To get the second-highest salary, use the Oracle analytical DENSE_RANK function:
SELECT DISTINCT Salary FROM (
SELECT Salary, DENSE_RANK() OVER (ORDER BY Salary DESC) AS SalaryRank
FROM e_salary)
WHERE SalaryRank = 2
Note that if there's a tie for second, the query could return more than one value. That's why the outer SELECT is a SELECT DISTINCT.
First you should understand what the rownum is. Let me give you an example,
you want to get data with a filter and rownum=2,
first Oracle executes the sql with filter and get the first record,
give it the rownum 1,
and then compare it the rownum filter rownum=2, which doesn't match, so discard record,
then get second record, give it rownum=1(if the first record is matched then the rownum will be 2) too, then do the compare............
So you can find the reason.
Without using rownum command you can get the second highest salary by using this query:
select MAX(Salary) from Employee
WHERE Salary NOT IN
(select MAX(Salary) from Employee )
or,
select MAX(Salary) from Employee
WHERE Salary <>
(select MAX(Salary) from Employee )
query for nth highest:
SELECT * FROM Employee Emp1
WHERE (N-1) =
(SELECT COUNT(DISTINCT(Emp2.Salary))FROM Employee Emp2
WHERE Emp2.Salary > Emp1.Salary)
From what I understand, rownum numbers the rows in a result set.
So, in your example:
select * from table1 where rownum=2
How many rows are there going to be in the result set? Therefore, what rownum would be assigned to such a row? Can you see now why no result is actually returned?

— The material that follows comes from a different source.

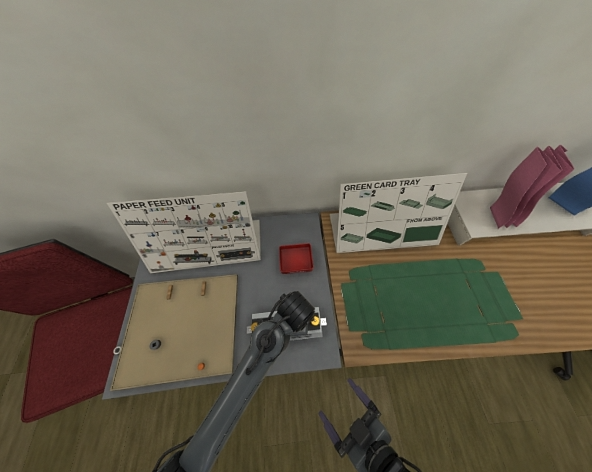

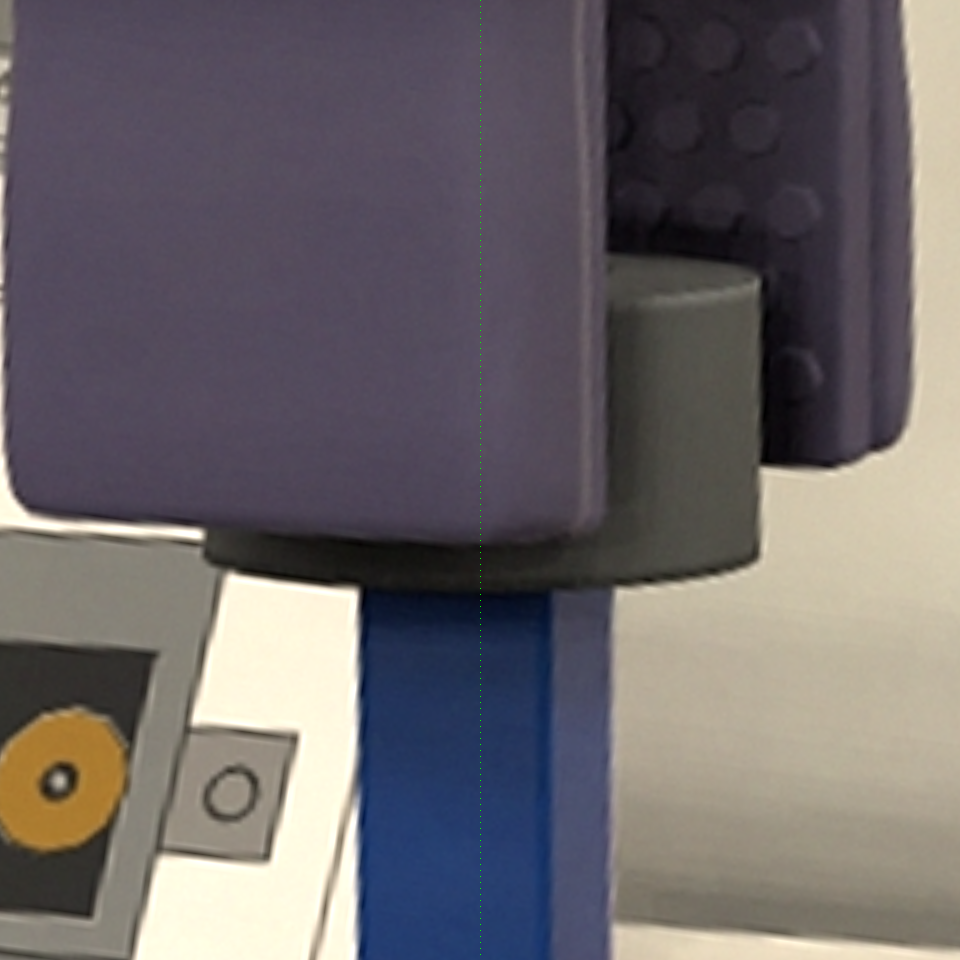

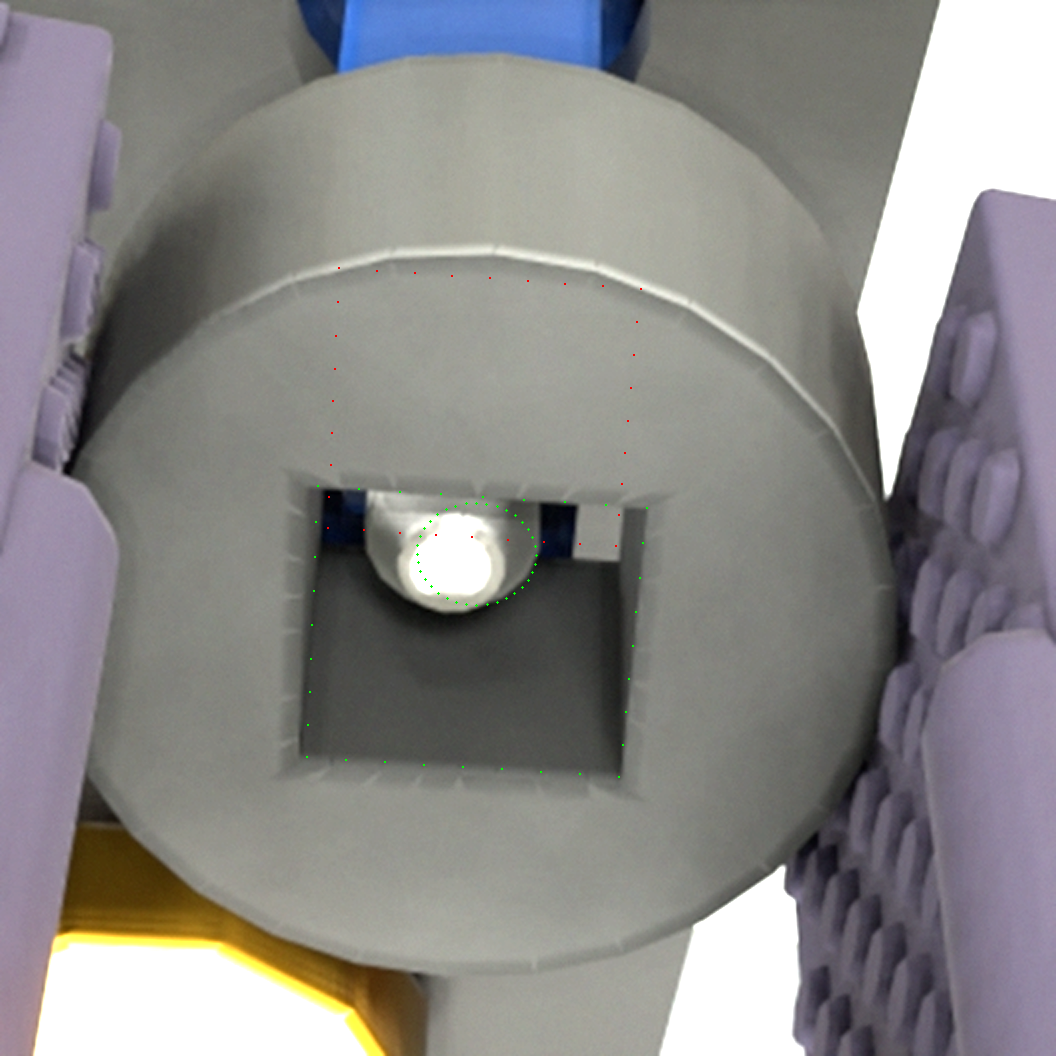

In general, you should avoid relying on rownum, or any features that imply an order to results. Try to think about working with the entire set of results.
With that being said, I believe the following would work:
select * from (select rownum as rn,table1.* from table1) as t where t.rn = 2
Because in that case, you're numbering the rows within the subquery.